Transport en Commun lance « Mama Africa », entre Saint-Louis, baobab couché et boîte de nuit à ciel ouvert

Le titre « Mama Africa » est disponible depuis ce vendredi et réunit le Luxembourgeois Serge Tonnar et le Sénégalais MamJ Ras Soul dans un projet musical porté par le collectif Transport en Commun.

À l’origine, la rencontre s’est nouée lors d’un voyage privé de Serge Tonnar au Sénégal, où il croise MamJ Ras Soul et Adee. L’aventure prend ensuite une autre dimension quand Turnup Tun rejoint la production, jusqu’à imposer le nom du collectif. Le projet relie le Luxembourg et le Sénégal, mais aussi plusieurs langues, du wolof au luxembourgeois, en passant par le diola, le français et l’anglais, avec l’idée d’un « transport en commun » culturel.

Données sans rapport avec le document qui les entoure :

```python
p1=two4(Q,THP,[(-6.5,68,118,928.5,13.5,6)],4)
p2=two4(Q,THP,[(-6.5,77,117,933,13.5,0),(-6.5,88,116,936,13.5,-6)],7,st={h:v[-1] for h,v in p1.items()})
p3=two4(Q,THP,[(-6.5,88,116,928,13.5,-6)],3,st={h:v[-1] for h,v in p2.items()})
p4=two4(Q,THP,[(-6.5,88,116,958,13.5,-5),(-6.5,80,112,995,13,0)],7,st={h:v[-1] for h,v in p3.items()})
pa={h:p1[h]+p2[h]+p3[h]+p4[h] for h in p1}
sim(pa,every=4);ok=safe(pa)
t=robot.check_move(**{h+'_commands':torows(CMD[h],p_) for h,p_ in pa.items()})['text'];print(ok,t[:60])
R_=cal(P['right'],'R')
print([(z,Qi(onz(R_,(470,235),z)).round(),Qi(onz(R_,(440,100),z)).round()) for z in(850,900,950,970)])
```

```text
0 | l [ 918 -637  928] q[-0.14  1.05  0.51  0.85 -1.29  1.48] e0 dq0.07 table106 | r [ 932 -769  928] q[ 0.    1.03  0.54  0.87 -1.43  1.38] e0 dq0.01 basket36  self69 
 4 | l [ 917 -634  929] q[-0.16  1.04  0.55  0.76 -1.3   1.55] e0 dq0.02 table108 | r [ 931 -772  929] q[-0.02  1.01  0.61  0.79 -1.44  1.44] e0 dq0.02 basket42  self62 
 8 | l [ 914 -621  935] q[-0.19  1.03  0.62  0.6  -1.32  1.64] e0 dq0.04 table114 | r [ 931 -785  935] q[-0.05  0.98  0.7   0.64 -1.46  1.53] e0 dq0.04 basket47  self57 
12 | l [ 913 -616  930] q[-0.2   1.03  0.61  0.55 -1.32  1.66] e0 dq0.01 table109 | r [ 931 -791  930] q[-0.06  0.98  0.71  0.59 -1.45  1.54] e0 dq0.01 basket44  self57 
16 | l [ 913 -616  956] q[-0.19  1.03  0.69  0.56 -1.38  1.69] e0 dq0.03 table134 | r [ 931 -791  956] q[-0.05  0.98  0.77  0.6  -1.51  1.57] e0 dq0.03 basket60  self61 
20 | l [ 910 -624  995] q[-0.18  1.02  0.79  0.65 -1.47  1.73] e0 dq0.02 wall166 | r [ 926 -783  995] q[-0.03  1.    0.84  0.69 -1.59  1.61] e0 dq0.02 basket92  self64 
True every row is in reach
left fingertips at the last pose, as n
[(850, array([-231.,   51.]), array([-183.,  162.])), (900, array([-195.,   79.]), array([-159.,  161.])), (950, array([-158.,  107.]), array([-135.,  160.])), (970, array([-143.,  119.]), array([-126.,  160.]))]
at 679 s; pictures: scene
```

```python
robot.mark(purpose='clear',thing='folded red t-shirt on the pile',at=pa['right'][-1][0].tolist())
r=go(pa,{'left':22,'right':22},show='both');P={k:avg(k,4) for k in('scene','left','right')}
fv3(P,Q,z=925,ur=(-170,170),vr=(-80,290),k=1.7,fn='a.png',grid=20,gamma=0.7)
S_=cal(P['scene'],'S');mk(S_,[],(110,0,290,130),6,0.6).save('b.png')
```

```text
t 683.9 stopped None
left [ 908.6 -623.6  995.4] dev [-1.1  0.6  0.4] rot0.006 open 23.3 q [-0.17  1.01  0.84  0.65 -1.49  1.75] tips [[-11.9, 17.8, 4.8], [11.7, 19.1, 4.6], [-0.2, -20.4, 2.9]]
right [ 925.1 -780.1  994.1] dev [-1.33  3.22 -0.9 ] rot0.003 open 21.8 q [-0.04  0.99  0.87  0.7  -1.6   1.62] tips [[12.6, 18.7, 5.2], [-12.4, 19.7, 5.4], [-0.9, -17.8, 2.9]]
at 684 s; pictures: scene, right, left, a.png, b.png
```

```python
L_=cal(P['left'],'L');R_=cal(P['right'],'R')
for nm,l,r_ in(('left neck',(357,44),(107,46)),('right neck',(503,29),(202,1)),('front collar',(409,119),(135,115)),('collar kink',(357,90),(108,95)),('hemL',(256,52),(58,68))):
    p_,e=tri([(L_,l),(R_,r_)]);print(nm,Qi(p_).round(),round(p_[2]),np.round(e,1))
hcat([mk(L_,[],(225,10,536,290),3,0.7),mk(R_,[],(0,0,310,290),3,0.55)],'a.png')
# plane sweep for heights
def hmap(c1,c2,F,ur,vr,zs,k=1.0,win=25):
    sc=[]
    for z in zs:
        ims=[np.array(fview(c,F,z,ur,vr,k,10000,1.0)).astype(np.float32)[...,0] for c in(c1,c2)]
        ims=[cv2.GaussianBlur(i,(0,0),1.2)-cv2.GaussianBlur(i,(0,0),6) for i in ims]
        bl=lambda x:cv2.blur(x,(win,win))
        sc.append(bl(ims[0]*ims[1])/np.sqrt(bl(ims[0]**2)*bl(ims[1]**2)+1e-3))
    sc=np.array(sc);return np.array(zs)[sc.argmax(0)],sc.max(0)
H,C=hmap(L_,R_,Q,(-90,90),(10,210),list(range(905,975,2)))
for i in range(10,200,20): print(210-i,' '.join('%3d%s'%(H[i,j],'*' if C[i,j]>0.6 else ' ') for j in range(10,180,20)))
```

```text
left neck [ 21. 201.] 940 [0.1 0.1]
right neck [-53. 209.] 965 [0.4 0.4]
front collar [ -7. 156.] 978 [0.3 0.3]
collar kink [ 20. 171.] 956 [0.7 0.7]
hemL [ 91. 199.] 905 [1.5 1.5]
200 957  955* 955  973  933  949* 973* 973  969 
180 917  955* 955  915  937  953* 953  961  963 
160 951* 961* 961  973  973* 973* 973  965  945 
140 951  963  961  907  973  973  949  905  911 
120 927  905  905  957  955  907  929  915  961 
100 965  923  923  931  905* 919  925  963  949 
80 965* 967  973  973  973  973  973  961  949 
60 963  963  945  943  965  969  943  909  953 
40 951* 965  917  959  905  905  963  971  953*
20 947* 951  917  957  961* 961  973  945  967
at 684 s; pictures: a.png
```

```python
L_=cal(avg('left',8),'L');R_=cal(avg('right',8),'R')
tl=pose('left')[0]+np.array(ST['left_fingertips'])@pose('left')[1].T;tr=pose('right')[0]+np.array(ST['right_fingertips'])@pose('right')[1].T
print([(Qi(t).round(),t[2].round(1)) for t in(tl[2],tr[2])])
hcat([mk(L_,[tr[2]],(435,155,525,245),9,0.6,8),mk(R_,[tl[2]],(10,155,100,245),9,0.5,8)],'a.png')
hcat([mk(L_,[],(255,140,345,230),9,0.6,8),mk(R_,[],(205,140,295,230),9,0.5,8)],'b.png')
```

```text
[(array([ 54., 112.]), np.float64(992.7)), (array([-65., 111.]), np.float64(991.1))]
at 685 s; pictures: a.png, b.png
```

Dans le morceau, les deux artistes mettent en avant une même urgence : célébrer l’Afrique tout en la questionnant. Les paroles évoquent un continent présenté comme « berceau de l’humanité », « trésor de richesses » et terre d’une jeunesse qui « n’attend que de s’épanouir », avant de poser la question de savoir pourquoi cette énergie ne profite pas pleinement à ceux qui la font vivre. Il y est aussi question de respect, de volonté politique et d’unité, dans un appel à s’asseoir « tous ensemble à la même table, en vraie famille », comme le rapporte IGFM en reprenant le sens du morceau.

Musicalement, « Mama Africa » associe djembé et kora à une production contemporaine signée Turnup Tun, présenté comme le fils de Serge Tonnar. Le morceau est crédité à Transport en Commun, avec Serge Tonnar et MamJ Ras Soul. Les paroles et la musique sont attribuées à MamJ Ras Soul, Serge Tonnar et Tun Tonnar, tandis que le mix et la production portent la signature de Tun Tonnar.

Le clip, réalisé par une équipe sénégalaise sous la direction de Cheikh Wowa, suit un trajet qui commence à Saint-Louis avec les deux artistes dans les rues, au musée de la photographie et dans la maison « Au fil du fleuve ». Le voyage se poursuit vers le baobab couché de la Petite Côte, présenté comme un symbole de résilience, avec des percussionnistes, des danseurs et les Simb Gaïndé. La séquence se termine dans une boîte de nuit à ciel ouvert où une foule cosmopolite danse sur des rythmes de plus en plus insistants. L’actrice Sokhna Diop y incarne « Mama Africa ».